One thing to note here, is that BTRFS use (Lack of use), is heavily based on the way RAID1 is implemented. A BTRFS RAID1 doeesn't do dual disk striping, it writes the file twice on different drives. You can do a RAID1 with 3 drives or 4 or 5. giving the same redundancy of RAID5 with a different name. If you want to double the parity, I believe you would put dual RAID1s into another RAID1.
I think the functionality of BTRFS is there, though the ideas about how we build redundant data sets will need to shift a bit.
Btrfs raid1 currently means "2 copies", even if you have 3+ devices. Btrfs is also capable of using different sized drives efficiently. Try creating a single volume raid5 with 3x 1TB and 3x 2TB. This is ~7TB usable (not including some space for fs metadata but does account for parity). Rebalance is not required when adding those 3x 2TB drives, they'll fairly immediately be put to use (the next time data chunks are allocated). And also no initial syncs when creating or adding drives.
I'm sorry but I don't think I follow you. Mirroring can never achieve the space / redundancy efficiency of parity raid, I don't see how the above works.
It looks like he's trying to say: in an array of N >= 2 drives, "BTRFS RAID 1" will still only choose 2 disks to replicate a file to. It's just 2 different ones for every file.
Well, not every file, but you see the point.
If that's the case, this has the advantage of having a subset of files recoverable even after >1 disk failure. Unlike RAID 5.
On the flip side: read speed is limited to at most 2 concurrent disks. Unlike RAID 5, where it's N-1. But that's theoretical, what's the reality on read speeds in RAID 5?
Anyway, if that's true, that would be a really weird name. Why didn't they call that "BTRFS RAID 5"? A look at the docs doesn't make this clear to me at all. I'm not sure what to believe...
I was not even aware of this possibility, thanks for explaining it to me.
The concept fills with me with absolute horror though. Losing a part of my files is as bad as losing everything.
The performance benefit with larger files of RAID1 vs RAID5/6 can be very 'substantial'. Even my old 18 TB NAS could achieve 1+ GB/s on sequential reads.
RAID5/6+ is only as fast as your slowest disk, and seek times are no better. In most respects, mirroring gets you better performance, and for most drive configurations, is more reliable than RAID5. Massive throughput on single files one at a time is not interesting to most people with big storage requirements.

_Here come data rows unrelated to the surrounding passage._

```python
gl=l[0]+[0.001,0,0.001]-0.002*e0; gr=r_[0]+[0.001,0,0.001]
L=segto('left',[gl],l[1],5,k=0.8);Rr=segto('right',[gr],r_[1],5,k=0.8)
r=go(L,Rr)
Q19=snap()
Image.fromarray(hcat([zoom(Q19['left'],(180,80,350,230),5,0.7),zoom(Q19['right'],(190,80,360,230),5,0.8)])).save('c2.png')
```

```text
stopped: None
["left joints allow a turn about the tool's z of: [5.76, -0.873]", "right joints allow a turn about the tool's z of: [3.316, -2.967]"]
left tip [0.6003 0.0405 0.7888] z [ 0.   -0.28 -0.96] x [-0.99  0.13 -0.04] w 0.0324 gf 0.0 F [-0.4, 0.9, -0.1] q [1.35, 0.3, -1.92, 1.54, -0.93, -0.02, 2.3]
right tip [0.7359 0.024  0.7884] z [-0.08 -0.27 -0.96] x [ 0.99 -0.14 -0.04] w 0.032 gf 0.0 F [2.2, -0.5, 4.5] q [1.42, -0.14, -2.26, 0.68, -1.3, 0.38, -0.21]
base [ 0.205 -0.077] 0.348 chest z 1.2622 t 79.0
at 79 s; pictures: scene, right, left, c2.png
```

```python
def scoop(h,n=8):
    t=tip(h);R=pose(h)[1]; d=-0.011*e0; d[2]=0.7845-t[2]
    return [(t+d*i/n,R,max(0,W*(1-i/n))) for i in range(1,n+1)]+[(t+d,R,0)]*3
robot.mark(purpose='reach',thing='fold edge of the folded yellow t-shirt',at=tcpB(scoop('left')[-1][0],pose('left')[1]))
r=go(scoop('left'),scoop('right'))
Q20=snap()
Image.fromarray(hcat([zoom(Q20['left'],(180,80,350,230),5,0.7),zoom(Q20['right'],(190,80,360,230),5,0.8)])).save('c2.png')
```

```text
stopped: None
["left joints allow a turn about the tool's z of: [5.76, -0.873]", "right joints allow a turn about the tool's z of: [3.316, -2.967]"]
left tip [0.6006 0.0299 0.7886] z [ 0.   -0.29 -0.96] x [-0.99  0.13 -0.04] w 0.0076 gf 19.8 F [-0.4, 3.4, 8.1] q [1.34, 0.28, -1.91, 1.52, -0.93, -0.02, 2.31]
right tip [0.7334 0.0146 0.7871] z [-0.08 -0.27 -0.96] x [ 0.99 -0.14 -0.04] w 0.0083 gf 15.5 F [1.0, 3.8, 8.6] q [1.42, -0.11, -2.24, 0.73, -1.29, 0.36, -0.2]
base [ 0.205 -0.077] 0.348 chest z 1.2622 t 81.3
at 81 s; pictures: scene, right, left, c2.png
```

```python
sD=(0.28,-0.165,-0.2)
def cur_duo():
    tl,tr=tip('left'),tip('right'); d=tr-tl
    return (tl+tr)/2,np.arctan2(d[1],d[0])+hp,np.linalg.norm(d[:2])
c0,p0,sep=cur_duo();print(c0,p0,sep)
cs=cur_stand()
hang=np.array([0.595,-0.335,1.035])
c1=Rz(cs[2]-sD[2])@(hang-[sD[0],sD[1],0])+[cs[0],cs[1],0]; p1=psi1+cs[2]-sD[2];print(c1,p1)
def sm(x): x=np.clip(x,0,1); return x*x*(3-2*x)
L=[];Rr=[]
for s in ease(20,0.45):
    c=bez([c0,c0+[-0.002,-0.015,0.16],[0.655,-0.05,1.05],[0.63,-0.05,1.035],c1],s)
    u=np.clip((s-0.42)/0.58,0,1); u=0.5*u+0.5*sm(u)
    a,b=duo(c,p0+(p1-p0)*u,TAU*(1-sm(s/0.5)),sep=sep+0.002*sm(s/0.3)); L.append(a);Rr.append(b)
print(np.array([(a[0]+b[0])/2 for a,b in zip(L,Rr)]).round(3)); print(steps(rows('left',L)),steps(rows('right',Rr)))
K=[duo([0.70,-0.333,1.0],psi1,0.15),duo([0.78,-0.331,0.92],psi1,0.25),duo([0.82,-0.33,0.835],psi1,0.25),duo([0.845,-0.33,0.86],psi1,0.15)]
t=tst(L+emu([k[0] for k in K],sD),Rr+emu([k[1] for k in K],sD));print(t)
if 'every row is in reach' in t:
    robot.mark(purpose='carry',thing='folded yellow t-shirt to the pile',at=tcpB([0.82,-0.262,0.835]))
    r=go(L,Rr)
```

I currently run RAID6 (raidz2) across 10 drives. But I'll be moving to RAID10 before long. Whether using zfs or not, depends on btrfs stability.
RAID5/6 is only as fast as the slowes disk regarding ZFS yes if you talk about random IOPS. BTRFS performance I haven't measured yet.
RAID5/6 random IOPS can be quite good or as you can expect if you use MDADM.
The best solution seems to be tons of RAM for caching and ZFS with SSD SLOG if you need reliable and fast sync writes. But with ZFS, performance comes second over reliability.
RAID isn't backup. Losing some of your files instead of all your files means you have access to some of the files during the restore window. And your restore might be quicker?
But how do you even fire up an Oracle database with some of the dbf files missing? And I can't think of any other application (other than maybe a document storage system) that would be useful with some of the files missing.
As you said yourself, volume sizes aren't exactly the problem anymore ie there is tons of space to store bits these days.
Raid rebuilds take way too long for modern volume sizes.
Raid rebuilds take so long that the likelihood of losing a second drive before completion is very high.
The safety you generally want is redundant copies of checksummed data and metadata blocks.
Btrfs allows you to choose the number of copies of data or metadata separately.
Talking about RAID in the context of btrfs and zfs generally seems to confuse people as it brings in the old expectations and understandings they worked so hard at figuring out for the RAID era.
Rebuilds on ZFS and BTRFS are quite reasonable because most of the time only the data itself is rebuild, not the entire drive as with old-fashioned solutions.
Rebuilds depend on drive size, not array size.
Tripple-parity as part of ZFS allows you to create even larger VDEVS while keeping the risks manageable. Interesting for low-performance archiving solutions.
I think the functionality of BTRFS is there, though the ideas about how we build redundant data sets will need to shift a bit.